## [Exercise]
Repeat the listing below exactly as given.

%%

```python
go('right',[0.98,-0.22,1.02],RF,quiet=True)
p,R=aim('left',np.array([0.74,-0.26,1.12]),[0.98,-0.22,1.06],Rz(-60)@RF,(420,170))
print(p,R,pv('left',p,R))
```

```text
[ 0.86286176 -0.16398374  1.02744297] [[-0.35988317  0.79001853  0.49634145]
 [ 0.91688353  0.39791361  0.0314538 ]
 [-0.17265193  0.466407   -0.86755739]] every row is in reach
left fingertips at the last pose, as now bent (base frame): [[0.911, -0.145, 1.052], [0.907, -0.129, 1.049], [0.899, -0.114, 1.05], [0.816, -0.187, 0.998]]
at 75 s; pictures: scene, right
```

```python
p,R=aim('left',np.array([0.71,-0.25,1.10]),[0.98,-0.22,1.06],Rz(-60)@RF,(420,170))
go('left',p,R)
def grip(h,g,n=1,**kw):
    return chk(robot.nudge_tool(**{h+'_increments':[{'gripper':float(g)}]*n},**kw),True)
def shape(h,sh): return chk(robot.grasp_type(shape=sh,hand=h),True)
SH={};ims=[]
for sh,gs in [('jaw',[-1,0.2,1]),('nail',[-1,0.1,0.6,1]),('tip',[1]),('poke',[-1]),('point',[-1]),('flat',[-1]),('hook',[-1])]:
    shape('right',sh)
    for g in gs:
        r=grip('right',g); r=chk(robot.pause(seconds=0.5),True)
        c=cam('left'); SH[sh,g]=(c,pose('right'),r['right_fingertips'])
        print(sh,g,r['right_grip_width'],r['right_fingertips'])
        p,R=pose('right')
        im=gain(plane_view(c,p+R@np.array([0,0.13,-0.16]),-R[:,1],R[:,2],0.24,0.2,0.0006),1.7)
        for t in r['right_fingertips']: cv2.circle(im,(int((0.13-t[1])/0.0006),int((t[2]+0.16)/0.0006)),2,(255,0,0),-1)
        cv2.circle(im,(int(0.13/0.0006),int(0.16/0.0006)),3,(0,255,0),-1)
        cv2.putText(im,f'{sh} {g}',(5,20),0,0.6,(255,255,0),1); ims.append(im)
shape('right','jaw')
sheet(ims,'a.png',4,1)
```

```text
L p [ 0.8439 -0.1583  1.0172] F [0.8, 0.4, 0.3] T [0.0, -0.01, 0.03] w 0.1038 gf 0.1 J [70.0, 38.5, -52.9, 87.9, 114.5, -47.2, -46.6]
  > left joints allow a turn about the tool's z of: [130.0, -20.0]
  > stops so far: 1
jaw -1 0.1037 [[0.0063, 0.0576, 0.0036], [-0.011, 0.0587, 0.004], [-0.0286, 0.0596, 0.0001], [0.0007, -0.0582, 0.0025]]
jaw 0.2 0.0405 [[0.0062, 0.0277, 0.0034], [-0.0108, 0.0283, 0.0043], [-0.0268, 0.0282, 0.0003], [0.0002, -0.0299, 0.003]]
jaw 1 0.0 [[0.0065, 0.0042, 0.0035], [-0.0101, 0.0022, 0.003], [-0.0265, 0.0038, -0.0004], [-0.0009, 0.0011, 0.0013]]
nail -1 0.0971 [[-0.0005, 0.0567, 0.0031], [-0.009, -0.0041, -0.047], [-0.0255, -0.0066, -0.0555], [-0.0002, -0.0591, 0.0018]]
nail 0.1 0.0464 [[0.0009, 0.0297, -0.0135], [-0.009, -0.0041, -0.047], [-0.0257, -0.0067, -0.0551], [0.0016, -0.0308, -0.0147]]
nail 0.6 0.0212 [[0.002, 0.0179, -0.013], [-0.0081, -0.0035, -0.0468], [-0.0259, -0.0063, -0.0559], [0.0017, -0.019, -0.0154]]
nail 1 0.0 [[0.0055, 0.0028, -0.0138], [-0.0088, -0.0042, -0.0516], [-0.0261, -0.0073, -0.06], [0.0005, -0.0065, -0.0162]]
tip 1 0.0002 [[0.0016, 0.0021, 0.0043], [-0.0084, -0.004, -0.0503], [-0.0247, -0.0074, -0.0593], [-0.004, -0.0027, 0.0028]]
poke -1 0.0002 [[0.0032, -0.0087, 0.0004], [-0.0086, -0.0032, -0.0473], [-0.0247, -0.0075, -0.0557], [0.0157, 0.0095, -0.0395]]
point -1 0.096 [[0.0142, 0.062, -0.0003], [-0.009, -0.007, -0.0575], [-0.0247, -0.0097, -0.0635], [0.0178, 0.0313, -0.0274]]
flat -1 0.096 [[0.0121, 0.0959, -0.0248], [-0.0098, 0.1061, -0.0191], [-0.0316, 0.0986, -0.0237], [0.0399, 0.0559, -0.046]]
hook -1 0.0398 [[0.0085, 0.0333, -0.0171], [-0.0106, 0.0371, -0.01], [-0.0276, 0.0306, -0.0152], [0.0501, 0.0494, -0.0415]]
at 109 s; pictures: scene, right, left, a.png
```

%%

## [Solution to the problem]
```python
go('right',[0.98,-0.22,1.02],RF,quiet=True)
p,R=aim('left',np.array([0.74,-0.26,1.12]),[0.98,-0.22,1.06],Rz(-60)@RF,(420,170))
print(p,R,pv('left',p,R))
```

```text
[ 0.86286176 -0.16398374  1.02744297] [[-0.35988317  0.79001853  0.49634145]
 [ 0.91688353  0.39791361  0.0314538 ]
 [-0.17265193  0.466407   -0.86755739]] every row is in reach
left fingertips at the last pose, as now bent (base frame): [[0.911, -0.145, 1.052], [0.907, -0.129, 1.049], [0.899, -0.114, 1.05], [0.816, -0.187, 0.998]]
at 75 s; pictures: scene, right
```

```python
p,R=aim('left',np.array([0.71,-0.25,1.10]),[0.98,-0.22,1.06],Rz(-60)@RF,(420,170))
go('left',p,R)
def grip(h,g,n=1,**kw):
    return chk(robot.nudge_tool(**{h+'_increments':[{'gripper':float(g)}]*n},**kw),True)
def shape(h,sh): return chk(robot.grasp_type(shape=sh,hand=h),True)
SH={};ims=[]
for sh,gs in [('jaw',[-1,0.2,1]),('nail',[-1,0.1,0.6,1]),('tip',[1]),('poke',[-1]),('point',[-1]),('flat',[-1]),('hook',[-1])]:
    shape('right',sh)
    for g in gs:
        r=grip('right',g); r=chk(robot.pause(seconds=0.5),True)
        c=cam('left'); SH[sh,g]=(c,pose('right'),r['right_fingertips'])
        print(sh,g,r['right_grip_width'],r['right_fingertips'])
        p,R=pose('right')
        im=gain(plane_view(c,p+R@np.array([0,0.13,-0.16]),-R[:,1],R[:,2],0.24,0.2,0.0006),1.7)
        for t in r['right_fingertips']: cv2.circle(im,(int((0.13-t[1])/0.0006),int((t[2]+0.16)/0.0006)),2,(255,0,0),-1)
        cv2.circle(im,(int(0.13/0.0006),int(0.16/0.0006)),3,(0,255,0),-1)
        cv2.putText(im,f'{sh} {g}',(5,20),0,0.6,(255,255,0),1); ims.append(im)
shape('right','jaw')
sheet(ims,'a.png',4,1)
```

```text
L p [ 0.8439 -0.1583  1.0172] F [0.8, 0.4, 0.3] T [0.0, -0.01, 0.03] w 0.1038 gf 0.1 J [70.0, 38.5, -52.9, 87.9, 114.5, -47.2, -46.6]
  > left joints allow a turn about the tool's z of: [130.0, -20.0]
  > stops so far: 1
jaw -1 0.1037 [[0.0063, 0.0576, 0.0036], [-0.011, 0.0587, 0.004], [-0.0286, 0.0596, 0.0001], [0.0007, -0.0582, 0.0025]]
jaw 0.2 0.0405 [[0.0062, 0.0277, 0.0034], [-0.0108, 0.0283, 0.0043], [-0.0268, 0.0282, 0.0003], [0.0002, -0.0299, 0.003]]
jaw 1 0.0 [[0.0065, 0.0042, 0.0035], [-0.0101, 0.0022, 0.003], [-0.0265, 0.0038, -0.0004], [-0.0009, 0.0011, 0.0013]]
nail -1 0.0971 [[-0.0005, 0.0567, 0.0031], [-0.009, -0.0041, -0.047], [-0.0255, -0.0066, -0.0555], [-0.0002, -0.0591, 0.0018]]
nail 0.1 0.0464 [[0.0009, 0.0297, -0.0135], [-0.009, -0.0041, -0.047], [-0.0257, -0.0067, -0.0551], [0.0016, -0.0308, -0.0147]]
nail 0.6 0.0212 [[0.002, 0.0179, -0.013], [-0.0081, -0.0035, -0.0468], [-0.0259, -0.0063, -0.0559], [0.0017, -0.019, -0.0154]]
nail 1 0.0 [[0.0055, 0.0028, -0.0138], [-0.0088, -0.0042, -0.0516], [-0.0261, -0.0073, -0.06], [0.0005, -0.0065, -0.0162]]
tip 1 0.0002 [[0.0016, 0.0021, 0.0043], [-0.0084, -0.004, -0.0503], [-0.0247, -0.0074, -0.0593], [-0.004, -0.0027, 0.0028]]
poke -1 0.0002 [[0.0032, -0.0087, 0.0004], [-0.0086, -0.0032, -0.0473], [-0.0247, -0.0075, -0.0557], [0.0157, 0.0095, -0.0395]]
point -1 0.096 [[0.0142, 0.062, -0.0003], [-0.009, -0.007, -0.0575], [-0.0247, -0.0097, -0.0635], [0.0178, 0.0313, -0.0274]]
flat -1 0.096 [[0.0121, 0.0959, -0.0248], [-0.0098, 0.1061, -0.0191], [-0.0316, 0.0986, -0.0237], [0.0399, 0.0559, -0.046]]
hook -1 0.0398 [[0.0085, 0.0333, -0.0171], [-0.0106, 0.0371, -0.01], [-0.0276, 0.0306, -0.0152], [0.0501, 0.0494, -0.0415]]
at 109 s; pictures: scene, right, left, a.png
```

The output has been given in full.